Changing System, Changing Life [Wanted, EoG, Spartan]

Here I Go, Another Journal Another Try, But This Time An Honest Try

This time I will not only listen to subs but will take action too. I will stick to subs for a long time with maximum actions.

I am changing the entire system and the way of living my life, discarding all the bad frictions which holding me from being an awesome personality, Subs showing me the real me & after meeting the real me, I come to know how much work I have to do in every area of my life, just by rumbling I am the best, I will not become the best.

It’s because of sub-EoG that I came to know about my bad habits & exactly what holding me back from living the good life, Duh forget about the awesome life I don’t even live an average life because If I keep repeating what I was repeating in the past then my future will be not be good

So this journal will go deep inside every sub I am going to listen to, this may sound boring but I promise as I progress ahead I am sure a new adventure will be open every day.
I am more concerned about my inner game than the outer game right now, this journey will be very deep & somewhat personal too.

So how this journal will differ from my other ones?
It will be circulating more around the Atomic Habit of James Clear, First time in my life, I am sticking to something because I was being random my whole life.

I come to know how can I change my life by keep repeating important stuff It can be automated in life So that I can no longer have to wonder how can I overcome daily challenges in my life, though I am sure I can do it, the problem is I am not doing it.

In this journal I will go inside every sub & will take massive actions, So That I can take the whole benefit of Subliminal

Sub Day 1
After coming out of washout day, Today I listened to Wanted experimental & EoG ST1.

I am feeling very calm, Collective & energetic on Wanted.
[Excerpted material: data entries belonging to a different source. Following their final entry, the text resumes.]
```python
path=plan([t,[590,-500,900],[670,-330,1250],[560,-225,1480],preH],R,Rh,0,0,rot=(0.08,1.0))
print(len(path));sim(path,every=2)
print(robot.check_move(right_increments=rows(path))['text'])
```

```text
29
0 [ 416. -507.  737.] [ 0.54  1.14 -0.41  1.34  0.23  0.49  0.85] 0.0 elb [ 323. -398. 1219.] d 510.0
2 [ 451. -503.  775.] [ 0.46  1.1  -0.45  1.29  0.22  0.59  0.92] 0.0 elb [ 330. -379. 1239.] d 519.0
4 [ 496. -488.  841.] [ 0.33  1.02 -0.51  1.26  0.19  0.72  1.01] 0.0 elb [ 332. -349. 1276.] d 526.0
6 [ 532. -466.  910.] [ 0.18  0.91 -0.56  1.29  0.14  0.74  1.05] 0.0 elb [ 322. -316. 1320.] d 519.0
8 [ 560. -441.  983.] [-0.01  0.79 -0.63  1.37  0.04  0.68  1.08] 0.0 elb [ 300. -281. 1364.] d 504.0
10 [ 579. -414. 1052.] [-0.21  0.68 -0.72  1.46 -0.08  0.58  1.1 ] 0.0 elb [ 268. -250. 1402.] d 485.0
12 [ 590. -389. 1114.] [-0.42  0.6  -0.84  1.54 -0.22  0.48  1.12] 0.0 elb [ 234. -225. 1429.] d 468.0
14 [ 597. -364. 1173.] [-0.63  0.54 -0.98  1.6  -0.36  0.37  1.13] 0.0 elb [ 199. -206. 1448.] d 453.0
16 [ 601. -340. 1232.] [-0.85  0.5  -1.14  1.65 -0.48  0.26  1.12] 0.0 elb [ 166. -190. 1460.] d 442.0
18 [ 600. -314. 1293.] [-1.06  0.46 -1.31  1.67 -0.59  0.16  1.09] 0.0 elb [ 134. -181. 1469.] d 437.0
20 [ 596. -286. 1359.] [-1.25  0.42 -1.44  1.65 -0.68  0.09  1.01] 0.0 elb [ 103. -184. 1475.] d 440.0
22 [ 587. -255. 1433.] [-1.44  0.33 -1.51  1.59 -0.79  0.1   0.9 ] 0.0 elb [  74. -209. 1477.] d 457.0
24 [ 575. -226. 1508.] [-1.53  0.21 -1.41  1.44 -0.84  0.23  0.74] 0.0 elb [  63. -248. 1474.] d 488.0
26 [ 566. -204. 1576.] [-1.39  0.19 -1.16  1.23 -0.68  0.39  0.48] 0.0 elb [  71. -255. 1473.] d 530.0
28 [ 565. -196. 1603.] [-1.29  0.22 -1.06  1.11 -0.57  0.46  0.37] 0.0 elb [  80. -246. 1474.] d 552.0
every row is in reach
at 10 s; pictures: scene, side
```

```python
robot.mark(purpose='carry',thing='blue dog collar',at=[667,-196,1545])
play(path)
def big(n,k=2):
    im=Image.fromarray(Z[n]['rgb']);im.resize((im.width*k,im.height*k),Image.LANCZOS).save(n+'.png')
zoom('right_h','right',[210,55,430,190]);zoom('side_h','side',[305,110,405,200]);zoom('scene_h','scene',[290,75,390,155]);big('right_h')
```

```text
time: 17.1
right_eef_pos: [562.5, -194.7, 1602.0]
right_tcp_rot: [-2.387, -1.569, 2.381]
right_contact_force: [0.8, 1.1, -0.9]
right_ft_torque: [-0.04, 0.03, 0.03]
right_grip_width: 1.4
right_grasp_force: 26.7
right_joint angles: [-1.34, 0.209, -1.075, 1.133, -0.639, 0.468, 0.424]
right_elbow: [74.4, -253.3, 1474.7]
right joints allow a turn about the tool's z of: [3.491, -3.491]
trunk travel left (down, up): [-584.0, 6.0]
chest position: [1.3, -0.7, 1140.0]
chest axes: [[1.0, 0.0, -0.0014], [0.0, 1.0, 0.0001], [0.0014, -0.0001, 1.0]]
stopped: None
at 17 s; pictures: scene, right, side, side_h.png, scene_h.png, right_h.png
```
My family went to dine outside but I didn’t go for the reason of “respect”. Though it was my favorite restaurant & food. But I put respect over food today. I just wanted to set an example, I won’t accept further disrespect towards myself & take myself seriously, They all love me & called me 10’s times but I calmly said I am on a diet so I can’t come, unlike other times, where I would put tantrum, explain my self & even cry. Yes, I cried a lot in the last decade & so, I was the weak bastard who can’t control his emotions until now.

Apart from that, I stopped myself from seeking approval from girls. There’s thinking that keeps coming into my mind that I shouldn’t approach or please anyone. I should build myself like that people should keep coming to me or desire me. I noticed a few people who has some good holding in the gym talked to me & even saw girls glancing at me.

I even saw Videos about making my face more symmetrical etc. & most important I didn’t watch any time-wasting videos on youtube or on any other platform.

I keep trying to save time & want to take meaningful actions all day of my life. I hope in this cycle I will build good habits.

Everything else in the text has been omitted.